This blog was supported by Julia Young, an Andlinger fellow from Princeton University. This is the third in a blog series on the opportunities presented by the Pathways Initiative, focused on California.
California’s legislature is winding down to the last days of its session. A top priority should be finding ways to save families money on their utility bills without compromising the state’s clean electricity goals. A well-designed western electricity market does just that, according to a new analysis supported by EDF.
The difference between lawmakers getting the details right or wrong in Senate Bill 540 is significant. Getting it wrong jeopardizes the future of a unified western electricity market, costing Californians $350 million dollars a year. This affirms prior research about the need to get the details right since that would enable Californians to save more than a billion dollars each year in energy costs by developing a unified western market.
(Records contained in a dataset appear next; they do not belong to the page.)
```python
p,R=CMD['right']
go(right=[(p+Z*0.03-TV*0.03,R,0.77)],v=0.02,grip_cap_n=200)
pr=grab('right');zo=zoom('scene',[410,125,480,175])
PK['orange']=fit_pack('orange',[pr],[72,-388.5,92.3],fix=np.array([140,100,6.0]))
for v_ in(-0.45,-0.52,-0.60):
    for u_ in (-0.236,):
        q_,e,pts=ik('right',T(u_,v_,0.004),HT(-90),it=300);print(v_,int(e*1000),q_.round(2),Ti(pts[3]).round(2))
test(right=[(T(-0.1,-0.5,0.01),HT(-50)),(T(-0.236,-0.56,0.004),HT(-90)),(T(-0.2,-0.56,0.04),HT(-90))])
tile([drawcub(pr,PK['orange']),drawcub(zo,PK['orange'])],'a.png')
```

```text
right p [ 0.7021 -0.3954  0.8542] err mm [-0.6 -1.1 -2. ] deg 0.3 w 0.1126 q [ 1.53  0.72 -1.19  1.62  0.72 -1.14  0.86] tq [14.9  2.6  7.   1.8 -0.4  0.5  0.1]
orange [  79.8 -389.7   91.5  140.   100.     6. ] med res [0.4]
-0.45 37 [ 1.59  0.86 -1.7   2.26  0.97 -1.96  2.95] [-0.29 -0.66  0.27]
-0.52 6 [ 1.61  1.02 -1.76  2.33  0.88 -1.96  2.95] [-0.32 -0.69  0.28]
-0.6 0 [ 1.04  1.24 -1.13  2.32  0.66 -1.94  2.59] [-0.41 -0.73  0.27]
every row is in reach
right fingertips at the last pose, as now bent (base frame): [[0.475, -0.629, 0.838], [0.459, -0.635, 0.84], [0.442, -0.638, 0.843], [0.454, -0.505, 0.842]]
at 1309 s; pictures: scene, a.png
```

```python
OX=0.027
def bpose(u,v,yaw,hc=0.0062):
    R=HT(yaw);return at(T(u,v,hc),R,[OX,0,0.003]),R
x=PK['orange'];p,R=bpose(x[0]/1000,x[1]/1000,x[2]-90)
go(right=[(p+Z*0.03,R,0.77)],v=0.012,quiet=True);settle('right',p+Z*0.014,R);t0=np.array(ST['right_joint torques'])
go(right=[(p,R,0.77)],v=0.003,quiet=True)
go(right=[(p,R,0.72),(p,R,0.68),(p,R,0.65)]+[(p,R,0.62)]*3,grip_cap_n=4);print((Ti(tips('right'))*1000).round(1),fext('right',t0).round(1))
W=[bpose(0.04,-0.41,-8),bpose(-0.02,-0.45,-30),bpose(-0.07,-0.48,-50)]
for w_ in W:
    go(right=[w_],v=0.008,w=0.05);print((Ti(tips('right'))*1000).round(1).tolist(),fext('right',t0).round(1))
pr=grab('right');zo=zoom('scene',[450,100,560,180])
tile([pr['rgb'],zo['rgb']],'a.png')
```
The problem: renewable energy going to waste
California is a leader in the transition to running its grid predominantly with clean generation resources supplied by renewable energy. In 2025 so far, nearly 75 percent of days have had at least one portion of the day where 100% of electricity demand was met by renewables.
On the surface that statistic is exciting but it also means that for 3/4 of the days this year some portion of California’s electricity market experienced a market failure. The electric grid needs to make more investments and improvements in order to reliably generate and use 100% of renewable power. Until then, in order to ensure the grid is reliable, we have to turn off (or curtail) those renewables when they over-generate. The amount of curtailment of renewable energy is only growing, leading to a waste of clean energy.
The solution: a bigger, better electricity market
Moving to a day ahead market where electricity can be traded 24 hours in advance across the West would help reduce the rapidly growing amount of California’s curtailed renewable energy. Other states have dirtier power plants; those other Western states want to buy California’s cleaner and cheaper renewables. However, those dirty power plants are of an older technology and vintage so that they cannot respond to the existing market’s signal (which is sent on a real time basis) to turn down. The promise of the day ahead market is that with extra lead time there would be sufficient time to send those polluting plants a signal to produce less and to buy the extra renewable power from California instead. Not only would this allow California to export excess generation from renewables (reducing the market failure of curtailment), but it would also save California more than a billion dollars each year in energy costs. This is great, but we need to get the market details right to make these savings real.
As described in previous blogs, the California legislature is actively negotiating SB 540, a piece of legislation which would make the necessary governance changes to allow an expansion to a day ahead market. If lawmakers get the policy right in SB 540 and pass it, California could be participating in one larger market in the West, which would maximize both economic and environmental benefits. If lawmakers fail, however, the status quo does not stay the same, and California would be worse off than it is today since it would lose access to our existing real-time electricity trading partners and erode its existing environmental, economic and reliability benefits. Simply put, getting the details right on SB 540 means avoiding a fate of having the West have a fractured electricity market is worse off for all participants.
The reason why is because one large day ahead market gives grid operators more options to sell that renewable power (instead of curtailing it). Having access to a wider market also gives California’s grid operators more flexibility on where to pull power from when the state needs it, giving all participants a wider set of both cleaner and cheaper generation resources.
Having one large market versus two split markets are the stakes of getting the details in SB 540 right. A new analysis from Aurora Energy Research demonstrates that customers will both save money and that more renewables will be integrated into the system if we get market design choices right. (This is entirely dependent on getting the language in SB 540 correct).
This new analysis confirms previously available results conducted by The Brattle Group earlier this year – specifically the findings that families and businesses will save more money if we can unlock a larger market, and we will be able to push more renewables onto the system faster. It also demonstrates that the results accrue quickly, and that each year of delay only diminishes the impact to both California and the rest of the West.
Next steps
To see the effects of this market analysis, and to maximize benefits to all of California and the West, it is crucial that lawmakers act decisively to fix and properly implement SB 540. Getting the details right will yield benefits in the near term for the state, and will demonstrably save customers money and help fight climate change.
California is at an inflection point, and passing SB 540 is a viable plan to reduce customer’s energy bills and to make it easier to buy cheap electricity when it is needed.